#113028 | AsPredicted

'RobotHelp3'
(AsPredicted #113,028)


Author(s)
This pre-registration is currently anonymous to enable blind peer-review.
It has 3 authors.
Pre-registered on
2022/11/15 01:39 (PT)

1) Have any data been collected for this study already?
No, no data have been collected for this study yet.

2) What's the main question being asked or hypothesis being tested in this study?
Robot knowledge test: Validation of a questionnaire to assess people's knowledge about robots.
Research question: How do knowledge, attitude, and anthropomorphism relate to people's willingness to help a robot? 
 Hypothesis:    
(a) Influence of knowledge: Knowledge influences people's willingness to help, with high knowledge leading to participants being less willing to help.  
(b) Influence of attitude: Positive attitudes lead to people being more willing to help, while negative attitudes lead to people being less willing to help.
(c) Influence of anthropomorphism: Participants' own opinion on how anthropomorphic robots are influences their willingness to help a robot in need, with high anthropomorphism scores leading to participants being more willing to help.

3) Describe the key dependent variable(s) specifying how they will be measured.
Willingness to help: Participants read 8 different scenarios about a robot that needs help. Each scenario is presented two times in randomized order, accompanied by a picture of a robot (16 counterbalanced experimental trials in total). Participants decide how likely it would be that they help (5-point Likert scale).

4) How many and which conditions will participants be assigned to?
The study has a 4 (domain: domain 1, domain 2, domain 3, domain 4) x 2 (robot: anthropomorphic, non-anthropomorphic) within-subjects design.

5) Specify exactly which analyses you will conduct to examine the main question/hypothesis.
Robot Knowledge: Questionnaire (12 true, 13 false items). The robot knowledge scale was pre-registered under https://aspredicted.org/8HD_BZ5 and pre-tested.
Attitudes will be measured using the 3-factor measure, Robotic Social Attitude Scale (RoSAS) (Carpinella et al., 2017). Participants rate on a 9-point scale how closely they associate 18 different words with the category "robots".  
Anthropomorphism will be measured as the participant's opinion on how anthropomorphic robots are. The Waytz instrument (Ruijten et al., 2019) will be used.  
Willingness to help will be calculated as the mean across all experimental trials.
Hypothesis:    
(a) Multiple linear regression models predicting willingness to help from knowledge while controlling for attitude, anthropomorphism score, gender (1= male; 2= female), age, and education (dummy-coded).  
(b) Multiple linear regression models predicting willingness to help from the attitude score while controlling for knowledge, anthropomorphism, gender (1= male; 2= female), age, and education (dummy-coded).  
(c) Multiple linear regression models predicting willingness to help from anthropomorphism while controlling for knowledge, attitude, gender (1= male; 2= female), age, and education (dummy-coded).
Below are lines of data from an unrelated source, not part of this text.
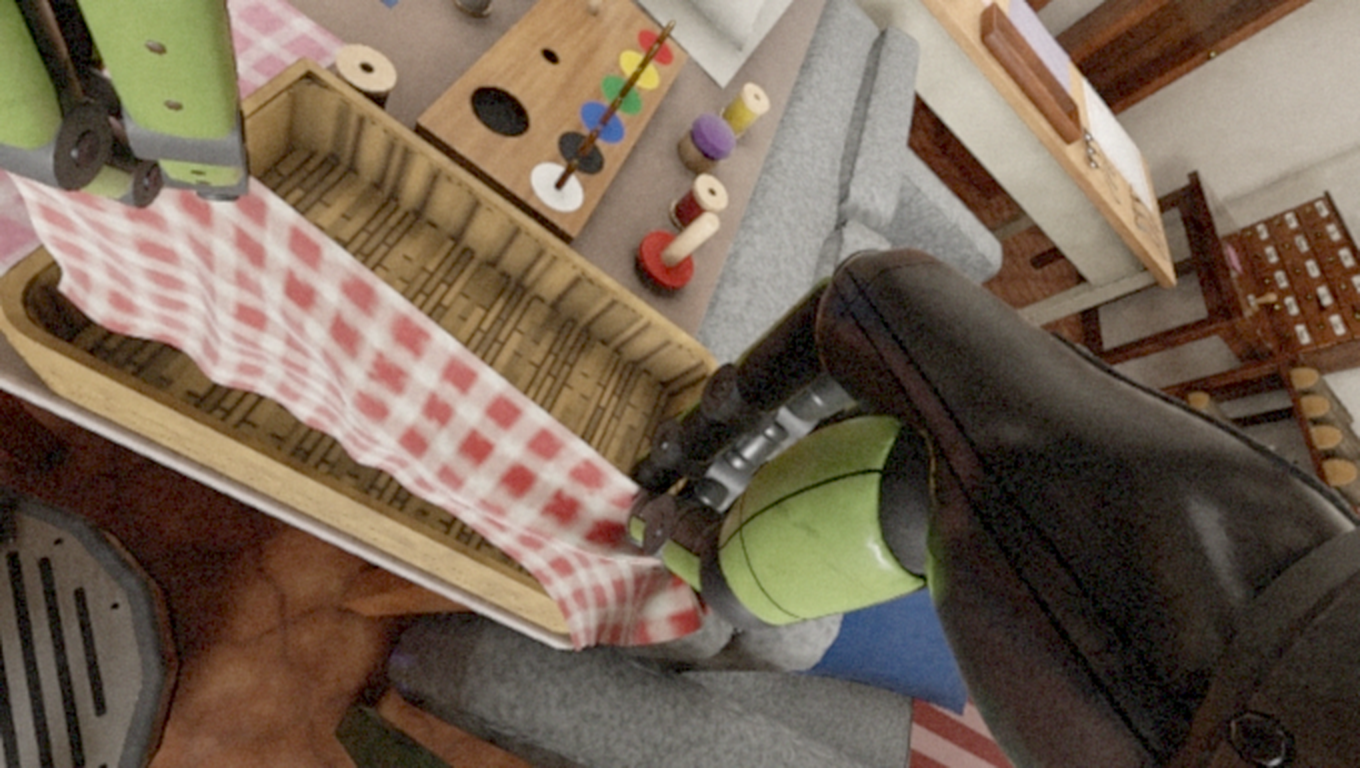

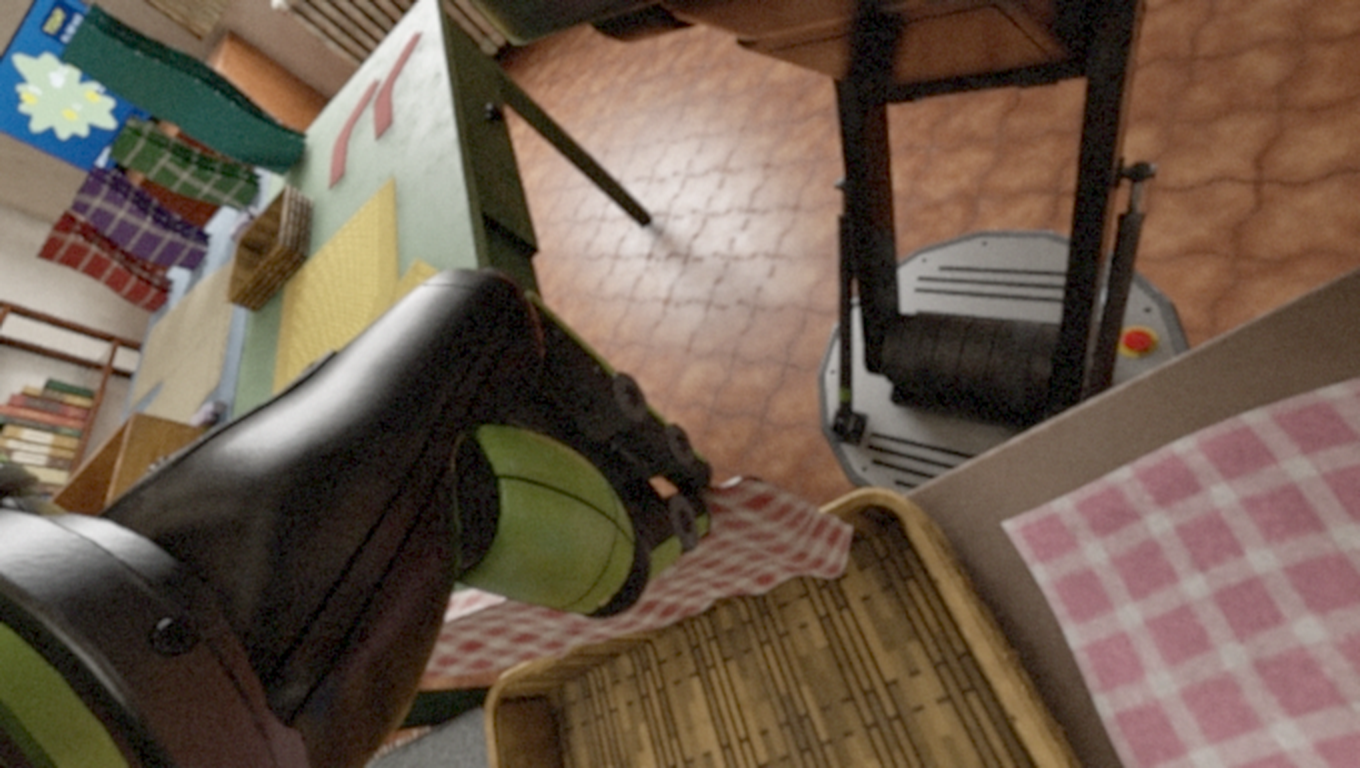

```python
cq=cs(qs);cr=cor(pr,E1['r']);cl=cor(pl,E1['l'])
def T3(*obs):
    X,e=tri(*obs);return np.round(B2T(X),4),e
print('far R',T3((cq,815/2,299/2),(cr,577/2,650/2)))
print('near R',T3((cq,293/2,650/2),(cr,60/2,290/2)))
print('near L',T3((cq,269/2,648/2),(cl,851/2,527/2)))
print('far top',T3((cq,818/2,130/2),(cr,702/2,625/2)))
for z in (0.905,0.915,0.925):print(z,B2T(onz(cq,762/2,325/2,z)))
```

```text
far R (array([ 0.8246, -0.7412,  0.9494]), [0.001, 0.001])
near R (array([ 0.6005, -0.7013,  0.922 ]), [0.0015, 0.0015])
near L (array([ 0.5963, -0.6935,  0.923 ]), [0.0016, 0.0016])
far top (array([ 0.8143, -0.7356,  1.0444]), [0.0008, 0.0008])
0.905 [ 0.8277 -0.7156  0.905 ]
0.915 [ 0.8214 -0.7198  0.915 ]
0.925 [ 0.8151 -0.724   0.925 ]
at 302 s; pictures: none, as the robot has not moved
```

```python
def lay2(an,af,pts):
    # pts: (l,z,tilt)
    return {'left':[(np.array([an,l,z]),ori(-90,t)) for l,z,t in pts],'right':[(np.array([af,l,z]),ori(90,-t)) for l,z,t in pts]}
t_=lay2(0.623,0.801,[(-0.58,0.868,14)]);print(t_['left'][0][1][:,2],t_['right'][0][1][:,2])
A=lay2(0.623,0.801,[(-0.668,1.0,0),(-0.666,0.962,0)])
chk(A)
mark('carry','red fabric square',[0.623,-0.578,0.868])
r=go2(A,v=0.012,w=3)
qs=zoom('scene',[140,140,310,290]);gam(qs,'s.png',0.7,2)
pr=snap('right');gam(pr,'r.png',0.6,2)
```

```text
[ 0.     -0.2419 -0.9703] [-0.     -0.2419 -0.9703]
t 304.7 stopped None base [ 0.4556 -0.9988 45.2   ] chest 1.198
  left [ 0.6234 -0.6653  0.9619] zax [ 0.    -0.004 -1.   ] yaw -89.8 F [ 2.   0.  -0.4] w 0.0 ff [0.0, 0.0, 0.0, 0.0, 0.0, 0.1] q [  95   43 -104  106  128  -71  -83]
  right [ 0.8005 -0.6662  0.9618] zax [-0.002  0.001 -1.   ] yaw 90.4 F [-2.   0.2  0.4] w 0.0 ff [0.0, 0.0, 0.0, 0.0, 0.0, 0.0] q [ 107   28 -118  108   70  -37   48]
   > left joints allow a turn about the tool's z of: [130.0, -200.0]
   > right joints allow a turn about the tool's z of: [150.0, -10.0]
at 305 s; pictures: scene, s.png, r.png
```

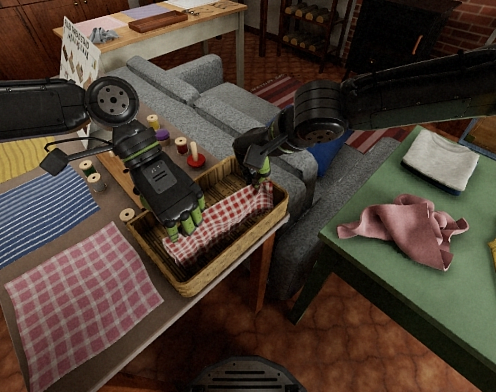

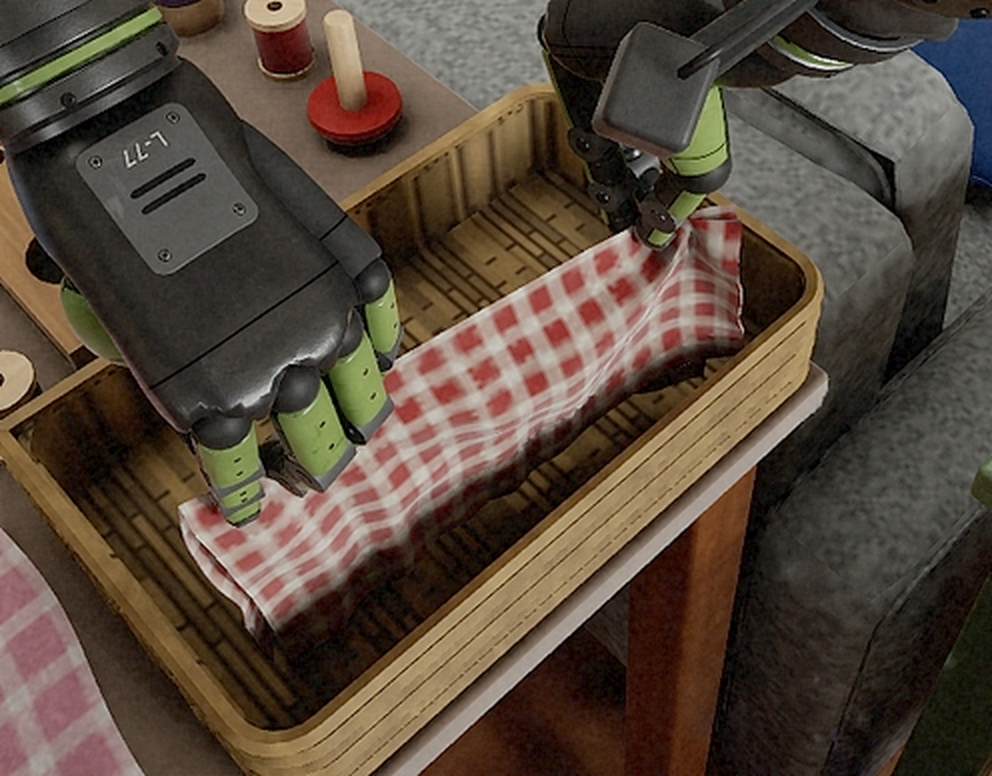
6) Describe exactly how outliers will be defined and handled, and your precise rule(s) for excluding observations.
Inclusion criteria: fluent in German, at least 18 years old;
Exclusion criteria: participants who fail both attention checks will be excluded without compensation. Participants are informed of this at the beginning of the study.

7) How many observations will be collected or what will determine sample size?
No need to justify decision, but be precise about exactly how the number will be determined.

We are aiming to sample N = 500 valid cases, a representative sample (age and gender) for the German population.

8) Anything else you would like to pre-register?
(e.g., secondary analyses, variables collected for exploratory purposes, unusual analyses planned?)

1. We statistically compare the helping scores for the two stimuli categories (anthropomorphic, and non-anthropomorphic).
2. Multiple linear regression models predicting willingness to help calculated separately for humanoid and machine-like items, from knowledge while controlling for attitude, anthropomorphism, gender (1= male; 2= female), age, and education (dummy-coded).  
3. We investigate whether the helping scores, calculated as domain-specific, are statistically different.  
4. Multiple linear regression models predicting willingness to help from knowledge while controlling for attitude, anthropomorphism score, gender (1= male; 2= female), age, and education (dummy-coded), and scenarios as a random intercept.  
5. We exploratorily conduct Bayesian analysis for the main hypotheses.
6. We additionally collect data on participants' motivation to help/not help, their political orientation, as well as their risk and opportunity perception related to the use of robots for the domains presented.